Era uma junina manhã de sábado quando o menino partia com o pai numa motocicleta estrada adentro. Logo os buracos causaram-lhes problemas e o pai aproveitava, parando em vários trechos e retirando da sacola um cantil.
Licor para saborear...
O menino entregava o cantil ao pai que ia aos poucos se embriagando. Não por motivo de alegria, mas por vontade de esquecer sua miserável vida.
Para o infortúnio de ambos começava a chover. A estrada deslizava sua enorme vegetação e o céu cuspia pragas em forma de pingos aos aventureiros.
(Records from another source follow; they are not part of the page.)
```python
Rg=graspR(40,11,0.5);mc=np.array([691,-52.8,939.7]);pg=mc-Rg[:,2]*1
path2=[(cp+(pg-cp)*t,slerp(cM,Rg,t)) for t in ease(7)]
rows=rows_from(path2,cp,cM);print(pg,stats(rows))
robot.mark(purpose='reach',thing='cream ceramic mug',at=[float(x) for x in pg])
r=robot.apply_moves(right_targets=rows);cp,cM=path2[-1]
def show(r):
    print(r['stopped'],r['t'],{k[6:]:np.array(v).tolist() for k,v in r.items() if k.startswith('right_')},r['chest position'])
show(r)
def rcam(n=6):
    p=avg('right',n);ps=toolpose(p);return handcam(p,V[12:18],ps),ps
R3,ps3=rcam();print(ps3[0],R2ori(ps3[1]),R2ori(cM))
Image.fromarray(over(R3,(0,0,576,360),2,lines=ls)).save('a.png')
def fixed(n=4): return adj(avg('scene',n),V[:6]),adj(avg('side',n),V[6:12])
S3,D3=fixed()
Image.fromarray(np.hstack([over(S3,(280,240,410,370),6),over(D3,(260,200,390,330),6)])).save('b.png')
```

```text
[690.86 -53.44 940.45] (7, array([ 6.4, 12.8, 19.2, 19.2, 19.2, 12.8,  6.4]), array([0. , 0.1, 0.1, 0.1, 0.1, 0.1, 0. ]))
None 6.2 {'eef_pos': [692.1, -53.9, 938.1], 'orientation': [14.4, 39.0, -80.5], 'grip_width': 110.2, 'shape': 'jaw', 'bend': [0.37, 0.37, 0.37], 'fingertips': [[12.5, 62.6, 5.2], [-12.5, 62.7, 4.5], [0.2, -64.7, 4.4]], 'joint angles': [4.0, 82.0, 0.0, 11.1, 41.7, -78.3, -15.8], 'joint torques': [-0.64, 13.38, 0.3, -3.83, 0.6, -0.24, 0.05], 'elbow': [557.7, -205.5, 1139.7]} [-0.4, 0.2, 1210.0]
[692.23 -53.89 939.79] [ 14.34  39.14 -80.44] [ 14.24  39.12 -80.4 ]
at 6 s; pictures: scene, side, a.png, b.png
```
Pararam numa casa que ao menino soava familiar. Era a casa da pequena bastarda que ouvia calada promessas paternas de um exímio devasso. O pai jurava e retirava dos bolsos frases feitas para o ludibrio perfeito. Mas de nada adiantou, a pequena logo expulsava de sua moradia, pai e filho.
O pai consumia cada vez mais e a motocicleta acompanhava o seu entusiasmo com manobras ariscadas. O filho temia e querendo fazer tudo não conseguia nada, logo gritou ao pai:
-Meu pai, o senhor não pode mais pilotar. Não deverias misturar o liquido com o sólido!
E o pai chateado respondia com voz e soluços:
-Calma que estamos chegando ao velho covão!..
Voltaram à estrada e o pai nesse momento já estava completamente embriagado. Foi quando num reflexo retardado exclamou delirante:
-Segure-se filho!
O menino apenas fechou, apertando rapidamente os olhos, e em segundos ambos chocaram-se contra um enorme barranco. A motocicleta encontrava-se no centro da estrada, o pai estirado junto às pedras de lama, o filho sangrando palavras de arrependimento com a roupa rasgada sobre a perna ensangüentada e o braço inchado. Depois de minutos, recuperado e com excessiva vontade de chegar ao destino final, o pai resolveu acalmar a tensão recorrendo ao cantil de licor. Mas quando se virou levou outro susto, vendo o filho abalado a esvaziar o seu precioso liquido garganta adentro. Logo ambos se olharam por segundos e riram da própria morte. O filho falou sorrindo:
-Maracujá. Meu sabor predileto!
Levantaram a motocicleta e continuaram o percurso sobre a chuva fria da noite, e quando os ventos permitiram-lhe falar o pai comentou ao filho:
-precisamos chegar logo, Pois o seu tio nos espera há semanas na velha fazenda.
O filho sorriu mais uma vez vendo um boteco aberto em um cruzamento da estrada. O pai parecia ter lido seus pensamentos, pois a motocicleta seguia a visão do filho que gritava aos ventos:
-Precisamos nos aquecer mais uma vez!.